突然降りかかる”連帯納付義務”という不幸!

 相続税法には”連帯納付義務”があり、被相続人(亡くなった方)から相続で財産をもらった相続人は互いに連帯して相続税を納付する義務を負わせています。
◆ ”連帯納付義務”では、相続税に利息まで負担させられる!
 「他の相続人が期限内に相続税を未納」なら、その相続人の相続税にプラスして利子税(利息)まで納付が必要です。また、これらを納付する際は物納や延納は認められませんので、最悪、財産の差押えリスクもあることから、大変やっかいな制度といえます。

◆ 財産があっても、なぜ納付できない!?
 素朴な疑問として、少なくとも相続税の2倍以上の財産を相続しているのに、相続税が納付できないとはいったい”なぜ”? 実は、つぎのようなケースが考えられるのです。
● 多額の借金を抱えている相続人のケース
 分割協議後に相続財産を処分して借金返済に充て、相続税の納税資金に事欠くケースです。このケースで”連帯納付義務”を負わせられることが最も多く、問題となっています。兄弟でも信用できませんね。
● 相続財産が換金できにくい財産ばかりのケース
 立地条件の悪い土地・建物、貸地などの不動産や自社株など、すぐに換金できない財産を多く相続したケースでは、期限内納付ができずに放置していれば他の相続人に”連帯納付義務”が生じてしまいます。
 ※本人が申告時に延納の許可や物納をしていれば”連帯納付義務”は避けられます。

● 分割協議が整わないケース
 相続人間で遺産分割協議がまとまらずに納付期限が過ぎてしまえば、”連帯納付義務”がついて回ります。
 また、相続税での恩典(特例措置)は「遺産分割協議の成立を前提」としており、仲違いして納付期限までに分割協議が整わなければ、つぎのようなリスクが生じて相続人全員が不利益を被ることに。
 ★ 相続税が増えるリスク!
  配偶者の税額軽減や小規模宅地の評価減(8割減)の特例などが受けられず、相続税が増える結果に。
 ★ 相続財産の売却や預金引出しも困難に!
  未分割のまま相続争いが続けば、他に多額の財産がない限りは納付できない状況に陥ります。
  他の相続人に”連帯納付義務”が生じることになります。

”連帯納付義務”から逃れるには?

● 法的に認められる逃れる手段
 ”連帯納付義務”から逃れる手段といっても、つぎのようなケースに限られ、相続人が何とかできるというものではありません。
 ★ 申告期限から5年を経過し、税務署から通知(連帯納付義務)をまだ受けていないケース
 ★ 相続税の納税の猶予を受けているケース
 ★ 延納の許可を受けているケース
● ”連帯納付義務”につきあわずに済ませるには
 相続人が他の相続人の相続税を負担させられないようにする最善の手段は、相続税の申告と一緒に「全員の相続税を、相続人代表者がまとめて預金から納付する」方法です。

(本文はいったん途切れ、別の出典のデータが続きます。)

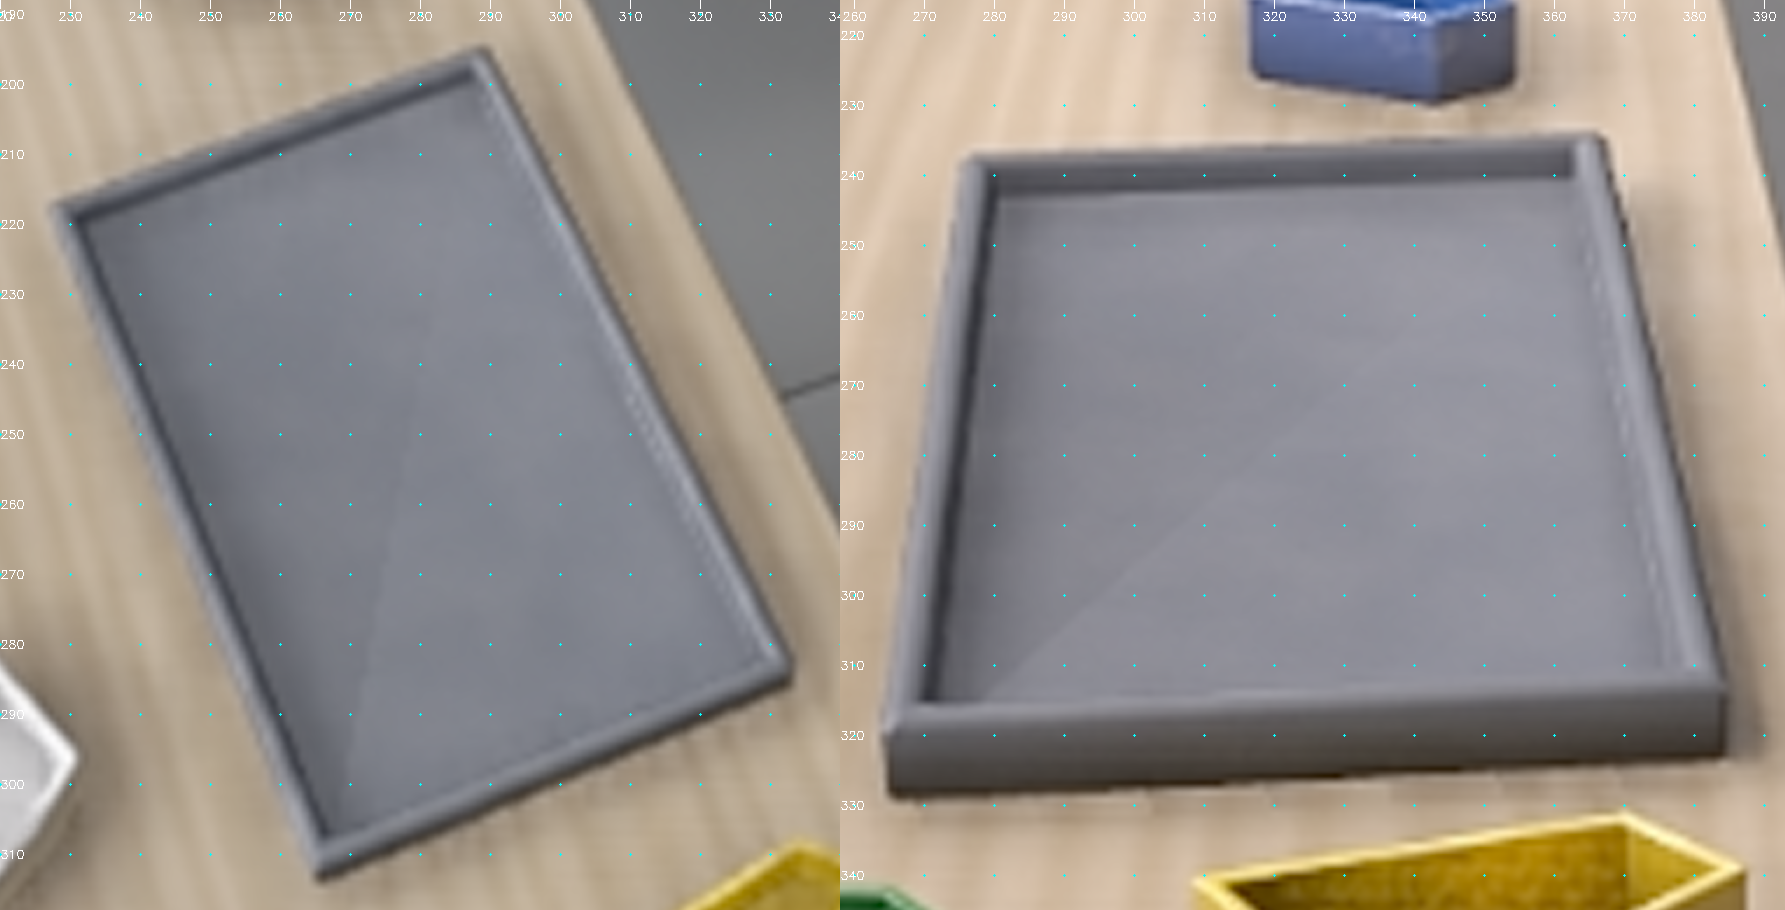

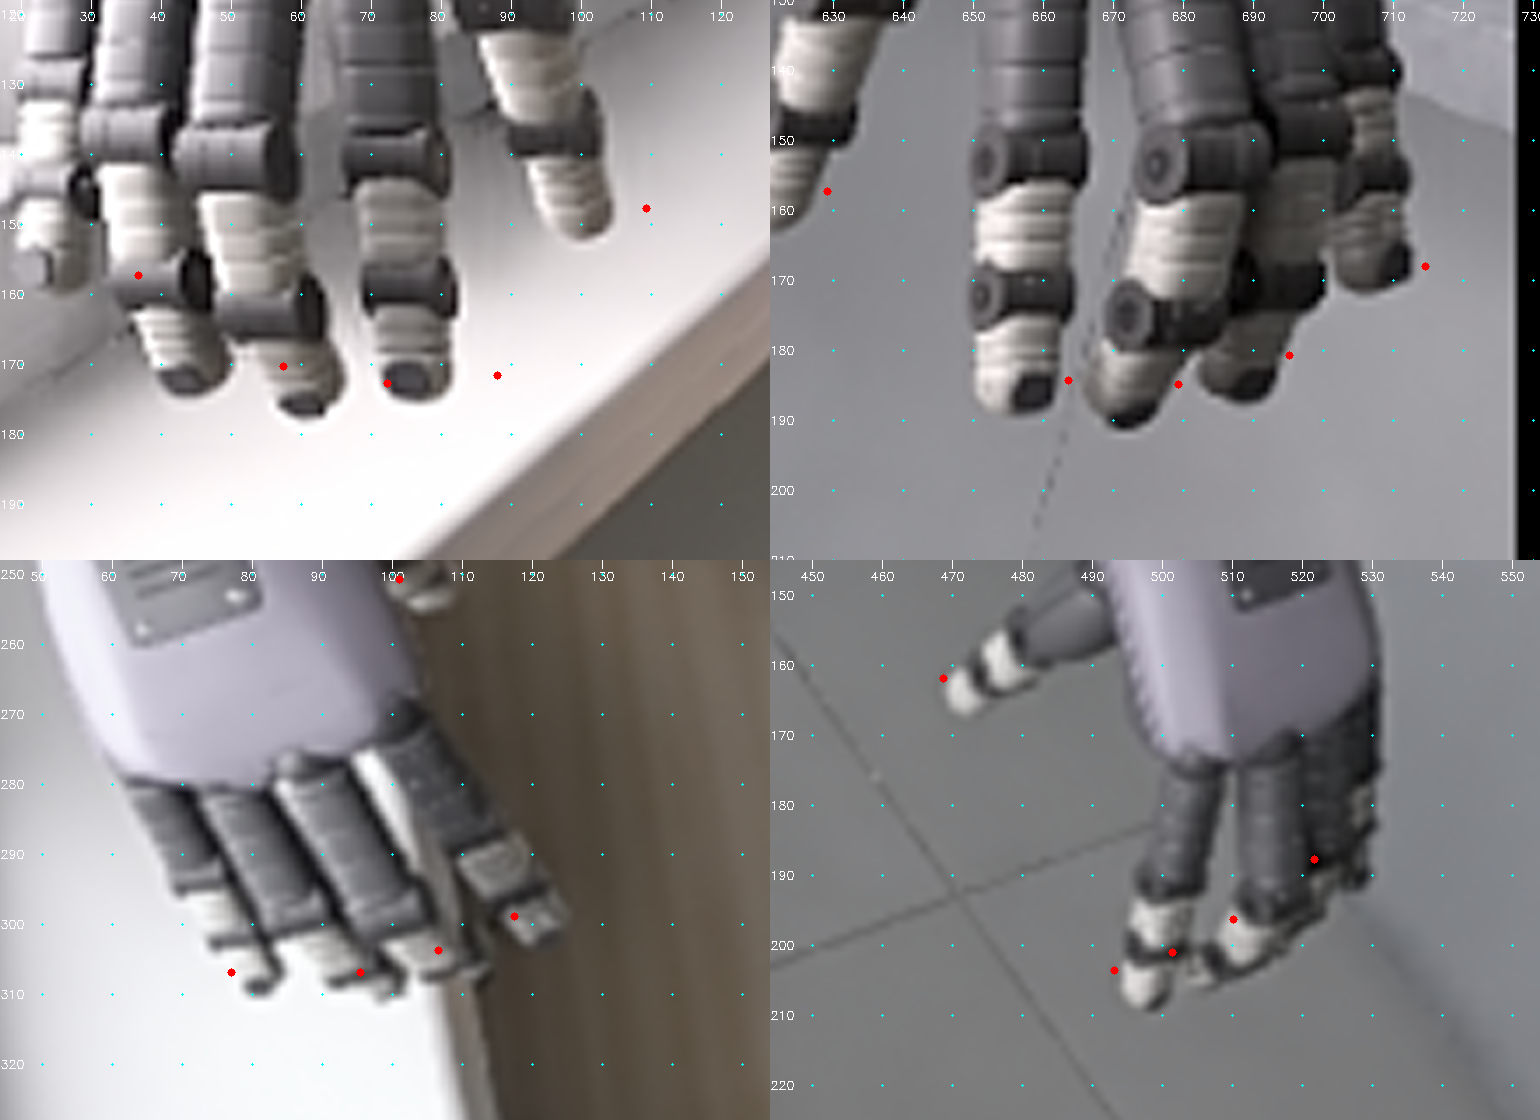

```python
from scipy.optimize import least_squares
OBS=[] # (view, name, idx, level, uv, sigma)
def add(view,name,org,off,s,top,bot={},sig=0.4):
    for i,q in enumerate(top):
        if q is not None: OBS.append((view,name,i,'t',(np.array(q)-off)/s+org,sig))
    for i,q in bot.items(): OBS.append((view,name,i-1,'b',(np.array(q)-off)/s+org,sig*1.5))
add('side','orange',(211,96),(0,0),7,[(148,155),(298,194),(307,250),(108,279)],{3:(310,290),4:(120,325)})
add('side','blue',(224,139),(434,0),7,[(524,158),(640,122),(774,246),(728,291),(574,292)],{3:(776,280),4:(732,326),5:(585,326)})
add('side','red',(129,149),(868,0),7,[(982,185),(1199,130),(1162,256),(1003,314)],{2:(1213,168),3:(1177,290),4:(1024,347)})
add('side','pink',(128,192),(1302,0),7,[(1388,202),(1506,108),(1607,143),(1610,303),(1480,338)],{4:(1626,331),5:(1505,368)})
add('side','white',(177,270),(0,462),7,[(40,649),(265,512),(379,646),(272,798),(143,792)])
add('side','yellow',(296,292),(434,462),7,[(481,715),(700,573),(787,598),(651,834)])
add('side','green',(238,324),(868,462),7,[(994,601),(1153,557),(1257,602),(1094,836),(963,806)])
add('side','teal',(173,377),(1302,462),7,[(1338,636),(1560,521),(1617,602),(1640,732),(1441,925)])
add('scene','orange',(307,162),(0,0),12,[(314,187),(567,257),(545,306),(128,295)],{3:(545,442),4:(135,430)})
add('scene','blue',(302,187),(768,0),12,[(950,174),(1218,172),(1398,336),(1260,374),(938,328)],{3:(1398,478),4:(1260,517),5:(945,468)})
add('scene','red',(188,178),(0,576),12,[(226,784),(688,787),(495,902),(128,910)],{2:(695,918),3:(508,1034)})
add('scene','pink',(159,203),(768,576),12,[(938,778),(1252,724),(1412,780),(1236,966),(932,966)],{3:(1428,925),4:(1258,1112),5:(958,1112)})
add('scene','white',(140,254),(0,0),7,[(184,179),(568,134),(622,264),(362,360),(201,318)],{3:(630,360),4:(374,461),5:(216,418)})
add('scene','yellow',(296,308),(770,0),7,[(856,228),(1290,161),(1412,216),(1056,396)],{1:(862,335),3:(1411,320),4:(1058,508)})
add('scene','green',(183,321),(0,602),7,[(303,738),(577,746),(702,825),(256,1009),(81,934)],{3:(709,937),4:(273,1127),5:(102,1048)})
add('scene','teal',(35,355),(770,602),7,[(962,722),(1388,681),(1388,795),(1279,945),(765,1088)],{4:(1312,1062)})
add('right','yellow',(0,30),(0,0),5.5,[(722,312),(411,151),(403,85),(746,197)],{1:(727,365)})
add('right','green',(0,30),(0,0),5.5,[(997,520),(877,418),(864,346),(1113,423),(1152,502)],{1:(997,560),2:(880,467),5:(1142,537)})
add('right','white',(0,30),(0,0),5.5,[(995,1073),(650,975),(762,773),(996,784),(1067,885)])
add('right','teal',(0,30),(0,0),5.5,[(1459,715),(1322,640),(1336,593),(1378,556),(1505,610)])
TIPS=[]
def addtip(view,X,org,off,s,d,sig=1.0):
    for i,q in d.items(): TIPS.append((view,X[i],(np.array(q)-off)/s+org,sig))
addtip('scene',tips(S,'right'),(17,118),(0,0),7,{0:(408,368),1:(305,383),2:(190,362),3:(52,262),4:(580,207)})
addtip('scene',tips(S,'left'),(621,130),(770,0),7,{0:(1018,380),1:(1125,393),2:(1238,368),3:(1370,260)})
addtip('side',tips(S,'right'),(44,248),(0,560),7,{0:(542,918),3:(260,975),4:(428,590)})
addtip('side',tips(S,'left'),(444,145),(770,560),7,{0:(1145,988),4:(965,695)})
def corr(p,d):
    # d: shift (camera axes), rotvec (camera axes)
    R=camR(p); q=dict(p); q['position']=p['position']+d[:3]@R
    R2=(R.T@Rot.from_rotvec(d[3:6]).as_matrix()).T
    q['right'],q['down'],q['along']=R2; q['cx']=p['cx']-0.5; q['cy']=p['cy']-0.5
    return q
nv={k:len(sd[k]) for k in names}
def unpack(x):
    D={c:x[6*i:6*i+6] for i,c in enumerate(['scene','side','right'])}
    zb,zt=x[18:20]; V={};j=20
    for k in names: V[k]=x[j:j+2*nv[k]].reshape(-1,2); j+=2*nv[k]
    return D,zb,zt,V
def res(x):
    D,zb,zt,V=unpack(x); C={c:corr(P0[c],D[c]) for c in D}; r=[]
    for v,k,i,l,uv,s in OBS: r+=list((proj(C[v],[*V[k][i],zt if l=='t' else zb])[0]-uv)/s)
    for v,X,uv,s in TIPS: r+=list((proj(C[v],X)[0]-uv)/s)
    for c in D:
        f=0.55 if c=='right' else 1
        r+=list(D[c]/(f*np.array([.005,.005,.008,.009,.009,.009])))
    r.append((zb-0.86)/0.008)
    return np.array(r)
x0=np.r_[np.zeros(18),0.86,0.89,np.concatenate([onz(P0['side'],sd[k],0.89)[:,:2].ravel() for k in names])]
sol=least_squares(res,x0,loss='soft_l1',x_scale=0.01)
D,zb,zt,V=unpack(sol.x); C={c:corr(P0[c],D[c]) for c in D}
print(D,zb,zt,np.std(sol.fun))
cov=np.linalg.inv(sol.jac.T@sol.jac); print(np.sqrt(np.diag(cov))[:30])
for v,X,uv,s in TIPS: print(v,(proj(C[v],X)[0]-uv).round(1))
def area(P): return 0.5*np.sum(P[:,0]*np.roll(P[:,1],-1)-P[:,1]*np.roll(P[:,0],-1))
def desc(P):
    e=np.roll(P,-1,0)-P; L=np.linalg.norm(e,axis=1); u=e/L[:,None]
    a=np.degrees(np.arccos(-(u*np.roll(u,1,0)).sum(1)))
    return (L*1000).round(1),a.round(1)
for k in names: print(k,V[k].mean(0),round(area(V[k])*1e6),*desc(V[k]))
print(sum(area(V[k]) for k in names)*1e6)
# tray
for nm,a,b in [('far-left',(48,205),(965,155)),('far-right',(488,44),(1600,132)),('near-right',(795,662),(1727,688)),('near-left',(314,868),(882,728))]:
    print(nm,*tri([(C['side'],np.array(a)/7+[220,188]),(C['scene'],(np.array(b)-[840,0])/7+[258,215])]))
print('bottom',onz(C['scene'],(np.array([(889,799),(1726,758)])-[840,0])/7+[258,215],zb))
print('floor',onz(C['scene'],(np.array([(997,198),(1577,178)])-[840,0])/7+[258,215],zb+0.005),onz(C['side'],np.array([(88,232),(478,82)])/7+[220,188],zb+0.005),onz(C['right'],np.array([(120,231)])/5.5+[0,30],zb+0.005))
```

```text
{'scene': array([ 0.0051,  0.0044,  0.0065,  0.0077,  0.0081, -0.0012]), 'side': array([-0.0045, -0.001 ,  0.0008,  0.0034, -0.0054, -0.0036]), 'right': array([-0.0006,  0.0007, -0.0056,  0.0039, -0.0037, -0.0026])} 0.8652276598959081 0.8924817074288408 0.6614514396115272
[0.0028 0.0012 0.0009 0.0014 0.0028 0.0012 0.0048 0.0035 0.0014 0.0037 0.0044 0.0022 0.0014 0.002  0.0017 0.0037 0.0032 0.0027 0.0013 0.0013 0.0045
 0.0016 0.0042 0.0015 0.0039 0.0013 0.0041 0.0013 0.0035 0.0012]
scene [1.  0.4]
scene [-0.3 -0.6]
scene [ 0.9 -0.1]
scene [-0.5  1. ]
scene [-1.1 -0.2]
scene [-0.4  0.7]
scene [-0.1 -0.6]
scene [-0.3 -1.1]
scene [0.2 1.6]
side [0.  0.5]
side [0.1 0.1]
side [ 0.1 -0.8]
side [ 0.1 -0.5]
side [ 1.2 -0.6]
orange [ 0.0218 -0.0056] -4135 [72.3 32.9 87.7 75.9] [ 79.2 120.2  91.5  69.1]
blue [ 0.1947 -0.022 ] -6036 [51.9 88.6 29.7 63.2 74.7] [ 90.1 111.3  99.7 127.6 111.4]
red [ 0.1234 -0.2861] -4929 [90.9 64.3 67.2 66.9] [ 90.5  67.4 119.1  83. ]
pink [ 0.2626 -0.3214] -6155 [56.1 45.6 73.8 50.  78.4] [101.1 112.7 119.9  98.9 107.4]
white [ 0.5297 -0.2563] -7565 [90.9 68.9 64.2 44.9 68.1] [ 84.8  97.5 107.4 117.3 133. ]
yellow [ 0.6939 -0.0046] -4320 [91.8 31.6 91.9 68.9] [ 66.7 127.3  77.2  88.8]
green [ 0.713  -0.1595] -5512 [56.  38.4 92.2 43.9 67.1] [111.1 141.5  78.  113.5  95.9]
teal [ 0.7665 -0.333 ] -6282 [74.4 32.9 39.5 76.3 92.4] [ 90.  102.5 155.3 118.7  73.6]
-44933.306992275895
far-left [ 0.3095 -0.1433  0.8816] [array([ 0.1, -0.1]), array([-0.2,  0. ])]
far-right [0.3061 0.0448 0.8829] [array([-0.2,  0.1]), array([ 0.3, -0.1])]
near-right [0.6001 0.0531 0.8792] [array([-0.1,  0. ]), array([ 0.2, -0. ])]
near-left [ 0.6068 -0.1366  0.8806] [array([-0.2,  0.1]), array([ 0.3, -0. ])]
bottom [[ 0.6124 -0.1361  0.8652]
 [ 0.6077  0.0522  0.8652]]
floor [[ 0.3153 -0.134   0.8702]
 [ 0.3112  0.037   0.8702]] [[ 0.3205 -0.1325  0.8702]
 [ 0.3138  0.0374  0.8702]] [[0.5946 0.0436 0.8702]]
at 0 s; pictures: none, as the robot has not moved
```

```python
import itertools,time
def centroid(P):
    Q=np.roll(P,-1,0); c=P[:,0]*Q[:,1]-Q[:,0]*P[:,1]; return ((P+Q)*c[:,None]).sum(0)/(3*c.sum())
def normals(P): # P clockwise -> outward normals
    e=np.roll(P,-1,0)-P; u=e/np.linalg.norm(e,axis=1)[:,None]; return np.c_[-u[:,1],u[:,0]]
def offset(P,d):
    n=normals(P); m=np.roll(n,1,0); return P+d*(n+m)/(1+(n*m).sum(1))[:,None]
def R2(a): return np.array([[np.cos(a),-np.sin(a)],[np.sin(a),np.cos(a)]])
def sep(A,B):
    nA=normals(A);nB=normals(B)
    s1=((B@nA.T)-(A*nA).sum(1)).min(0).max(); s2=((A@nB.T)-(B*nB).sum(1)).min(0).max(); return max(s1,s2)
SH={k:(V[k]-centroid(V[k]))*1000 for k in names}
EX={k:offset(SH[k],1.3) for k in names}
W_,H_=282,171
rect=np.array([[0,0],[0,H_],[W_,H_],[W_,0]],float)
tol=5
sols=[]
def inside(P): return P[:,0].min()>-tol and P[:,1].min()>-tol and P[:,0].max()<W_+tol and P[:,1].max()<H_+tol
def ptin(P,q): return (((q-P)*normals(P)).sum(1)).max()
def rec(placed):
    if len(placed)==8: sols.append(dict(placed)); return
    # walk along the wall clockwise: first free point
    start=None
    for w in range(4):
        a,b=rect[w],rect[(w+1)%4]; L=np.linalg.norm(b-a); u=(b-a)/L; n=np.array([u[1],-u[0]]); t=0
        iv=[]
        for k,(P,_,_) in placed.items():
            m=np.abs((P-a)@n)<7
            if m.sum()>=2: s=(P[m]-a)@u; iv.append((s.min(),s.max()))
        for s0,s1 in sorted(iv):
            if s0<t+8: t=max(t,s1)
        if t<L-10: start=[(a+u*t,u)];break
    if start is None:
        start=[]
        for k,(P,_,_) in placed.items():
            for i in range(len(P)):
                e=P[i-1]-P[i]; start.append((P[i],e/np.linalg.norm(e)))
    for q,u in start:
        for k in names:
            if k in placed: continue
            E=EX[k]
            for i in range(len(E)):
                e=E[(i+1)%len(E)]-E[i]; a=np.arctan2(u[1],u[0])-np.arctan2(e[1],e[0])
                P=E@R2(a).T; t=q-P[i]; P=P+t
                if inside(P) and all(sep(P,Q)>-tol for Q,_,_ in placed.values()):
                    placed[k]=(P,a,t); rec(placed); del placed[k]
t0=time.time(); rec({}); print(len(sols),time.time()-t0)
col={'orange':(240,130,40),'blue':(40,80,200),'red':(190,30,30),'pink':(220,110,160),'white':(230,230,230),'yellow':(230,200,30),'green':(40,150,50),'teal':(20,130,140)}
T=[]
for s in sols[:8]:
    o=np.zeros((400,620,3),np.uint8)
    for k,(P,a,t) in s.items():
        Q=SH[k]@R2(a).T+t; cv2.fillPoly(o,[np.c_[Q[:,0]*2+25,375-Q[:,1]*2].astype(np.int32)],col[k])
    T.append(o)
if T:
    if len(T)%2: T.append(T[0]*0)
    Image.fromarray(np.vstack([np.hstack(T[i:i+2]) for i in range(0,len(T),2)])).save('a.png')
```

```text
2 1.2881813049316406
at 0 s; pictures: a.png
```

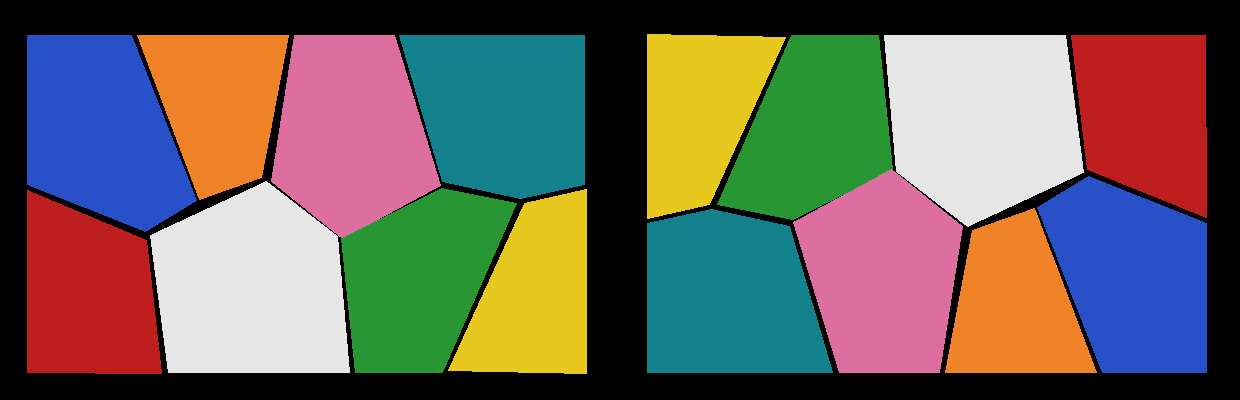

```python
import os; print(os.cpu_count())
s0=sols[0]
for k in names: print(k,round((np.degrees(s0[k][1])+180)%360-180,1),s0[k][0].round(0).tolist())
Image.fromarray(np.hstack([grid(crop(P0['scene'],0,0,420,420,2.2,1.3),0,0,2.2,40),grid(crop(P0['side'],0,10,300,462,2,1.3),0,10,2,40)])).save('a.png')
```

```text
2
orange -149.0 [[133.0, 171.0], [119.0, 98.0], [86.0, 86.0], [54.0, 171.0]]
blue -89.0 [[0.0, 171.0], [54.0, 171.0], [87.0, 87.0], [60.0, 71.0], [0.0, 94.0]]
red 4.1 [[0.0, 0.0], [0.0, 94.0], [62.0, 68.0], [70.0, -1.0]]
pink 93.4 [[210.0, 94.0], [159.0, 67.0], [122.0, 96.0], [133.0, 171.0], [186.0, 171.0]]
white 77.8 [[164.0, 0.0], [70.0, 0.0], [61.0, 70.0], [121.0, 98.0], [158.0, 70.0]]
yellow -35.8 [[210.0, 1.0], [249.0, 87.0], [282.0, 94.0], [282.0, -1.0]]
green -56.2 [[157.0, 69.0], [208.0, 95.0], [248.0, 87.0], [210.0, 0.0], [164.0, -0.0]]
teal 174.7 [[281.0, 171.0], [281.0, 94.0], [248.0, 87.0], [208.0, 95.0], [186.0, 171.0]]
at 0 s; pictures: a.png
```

特に借金漬けの相続人がいる場合は、自分で納付させずに、相続財産から相続人代表者が納付しない限り、不安の解消はできません。
 大切な点は、自分が納付すれば”ハイ!おわり”ではなく、他の相続人の経済状況にも目を配り、分割する財産の組替えや代償分割の活用など、相続人全員で円滑な相続を心がけることとなります。また、節税対策に長けている専門家でも、こうした点まで配慮して相続アドバイスができる専門家は少ないようです。親御さんが健在な間に、相続人間のトラブルを防げるような対策を講じておくことこそが、財産を遺す親の責務と考えておきたいものです。